Querida leitora, querido leitor, firmes pela torcida de atletas brasileiros em Paris? Seja no metrô, no ônibus, home office ou nas horinhas de descanso, seguimos torcendo. A coluna de hoje é motivada por dois sentimentos, ambos comuns em toda pessoa que acompanha qualquer tipo de competição esportiva.

O primeiro deles é a emoção que nasce com as vitórias, derrotas, cenas de superação. Não há como não se emocionar com o desabafo da judoca Rafaela Silva após sua derrota. A campeã olímpica do Rio, em 2016, caiu aos prantos enquanto pedia desculpas por não obter o resultado desejado nesta edição.

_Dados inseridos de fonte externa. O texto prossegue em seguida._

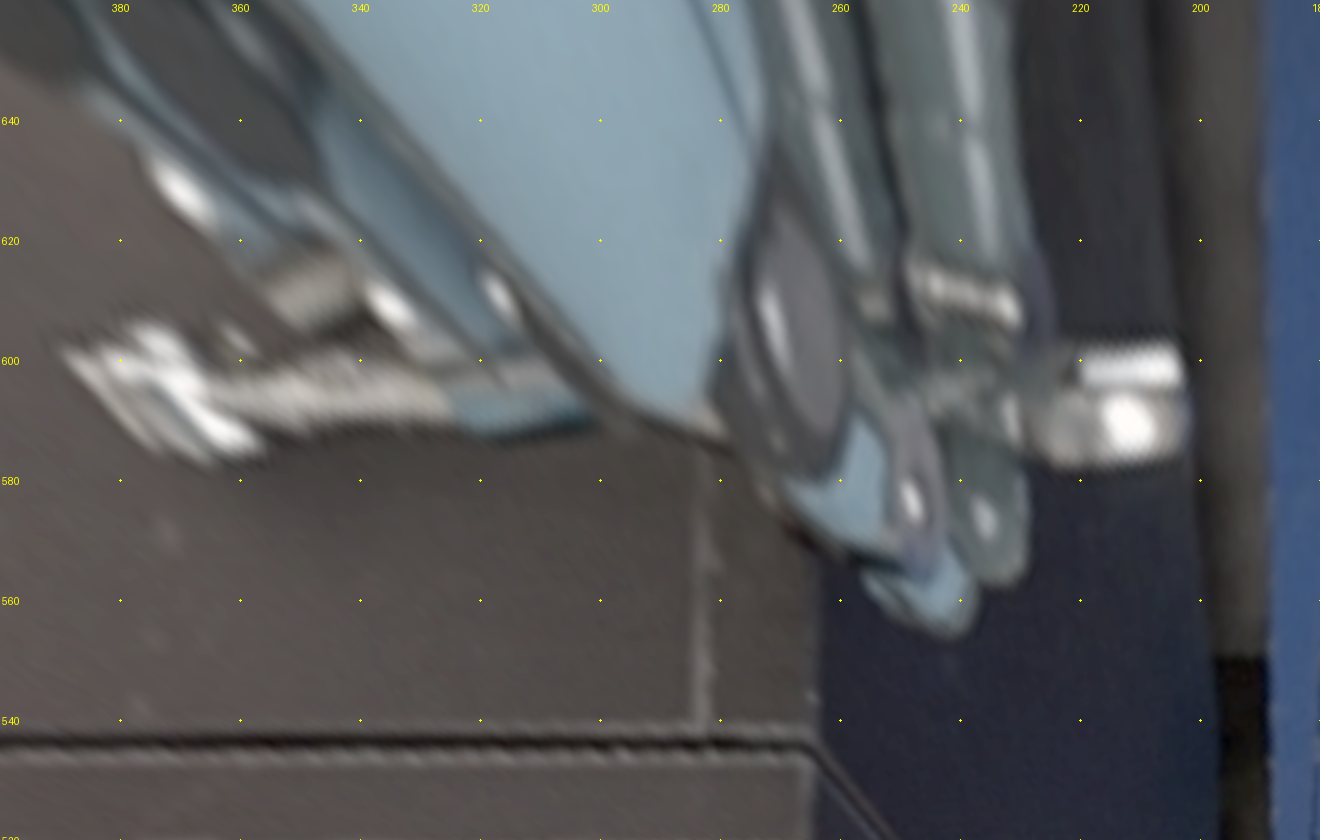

Outro momento emocionante foi o abraço das rivais Simone Biles e Rebeca Andrade, 1ª e 2ª colocadas na ginástica artística geral do individual feminino, uma imagem perfeita do sentimento de solidariedade internacional que deveria, sempre, pautar as competições.

O segundo sentimento é a revolta, cuja fonte são as cenas onde o fair play é ultrapassado ou desrespeitado. Vimos isso em uma luta do boxe feminino, na categoria até 66 kg, quando a italiana Angela Carini desistiu do combate contra a argelina Imane Khelif, apenas após 46 segundos do início da luta.

Imane é acusada pelos gestores da confederação internacional da modalidade (IBA) de ser uma mulher trans, o que a colocaria em suposta vantagem em competições femininas. Angela desistiu de competir, alegando que iria proteger sua saúde porque “nunca senti um soco como esse”, por aderir ao entendimento dúbio dos gestores da IBA de que as vantagens da adversária seriam oriundas de uma desconexão entre seu corpo e sua identidade de gênero, conforme suas declarações ao final do combate.

Espelhar essas cenas de Paris 2024, sobre Rafaela, Rebeca, Simone e Imane, é falar sobre alguns dos desafios enfrentados pelas atletas mulheres no universo competitivo dos esportes de alto rendimento. Ser uma atleta mulher é sempre estar em risco, não importa o quão habilidosa ou vitoriosa você seja, de ter sua feminilidade ou identidade de gênero questionadas.

É bom lembrar que os Jogos Olímpicos modernos foram criados por homens, e para homens. É claro que não para todos os homens, apenas para brancos, europeus e seus cocidadãos. O próprio idealizador do evento, o francês Pierre de Coubertin, acreditava que o esporte competitivo era uma forma de valorizar as virtudes masculinas.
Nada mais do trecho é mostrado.